The English word "happy" derives from the word "hap," which originally meant chance, fortune, or luck, and came to mean any sort of event. We still have this meaning in words like happen, happening, happenstance.
Over time "happy" came to mean only good luck, not bad. "Luck" and "fortune" had the same evolution - you can have bad luck or misfortune, but lucky and fortunate mean only good things. So happy came to mean "fortunate."
It took many centuries for "happy" to change from meaning "fortunate" to meaning a person's positive internal emotional state, often but not always caused by external fortunate events.
Nowadays the "fortunate" meaning of "happy" is mostly obsolete, and "happy" refers mostly to the emotional state - the opposite of sad, but less emphatic than joyful.
For several hundred years, though, both meanings of "happy" existed side by side. The Oxford English Dictionary gives the very earliest "emotional state" meaning use as being in 1525, while the "fortunate" meaning was still in use at the end of the 19th century.
When you read translations of Biblical texts - such as the quote from Job ("happy is the man whom God corrects") and the the others in the comments above - keep in mind you are reading material that was either written a century or more ago, or modern material that is strongly influenced by prior translations. So the fact that a translation of Job uses "happy" doesn't necessarily imply that someone corrected by God is experiencing an emotionally pleasurable feeling.
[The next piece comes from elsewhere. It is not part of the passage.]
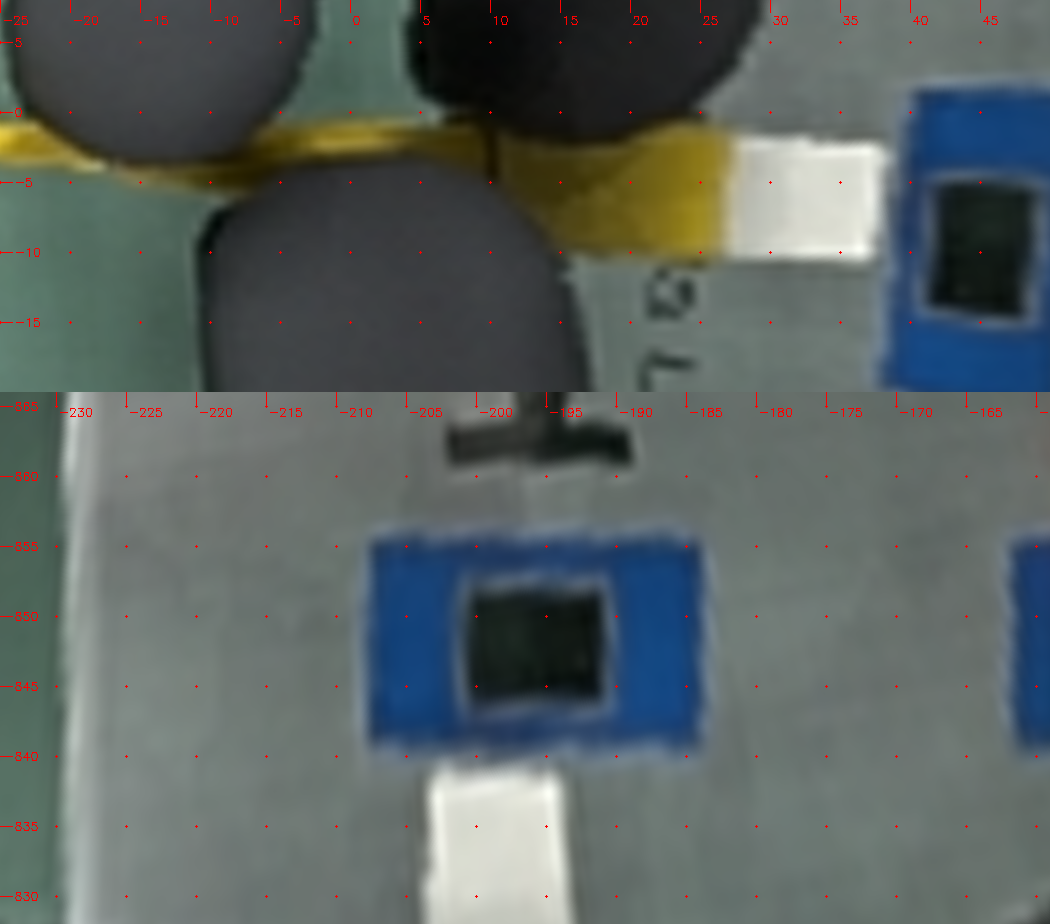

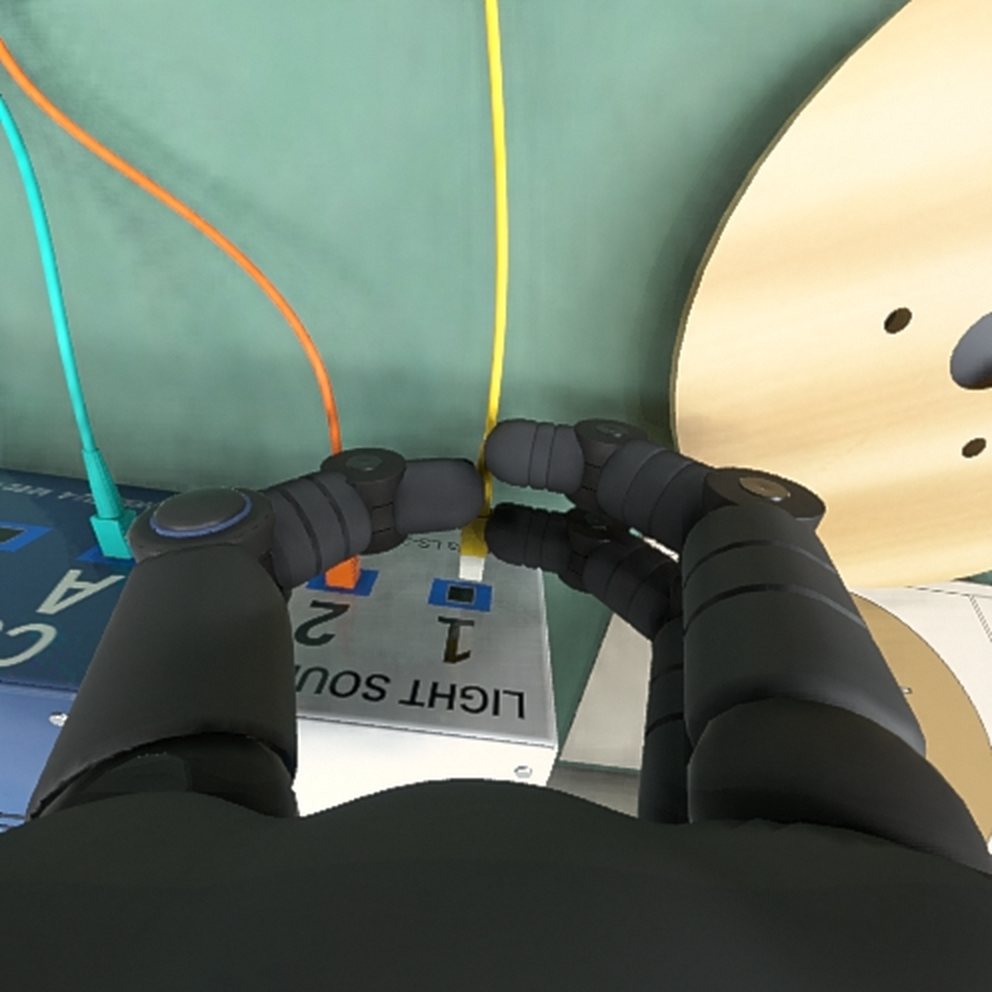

Even though there's still a bit of "good fortune" lingering around the word "happy," that meaning is mostly gone from ordinary use. Yet it seems to me that the translations of "ashrei" as "happy" are more focussed on the "fortunate" meaning of the original texts. So I would vote for translating ashrei as "fortunate" over "happy" unless it's clear that a specific person's inner emotional feelings are intended.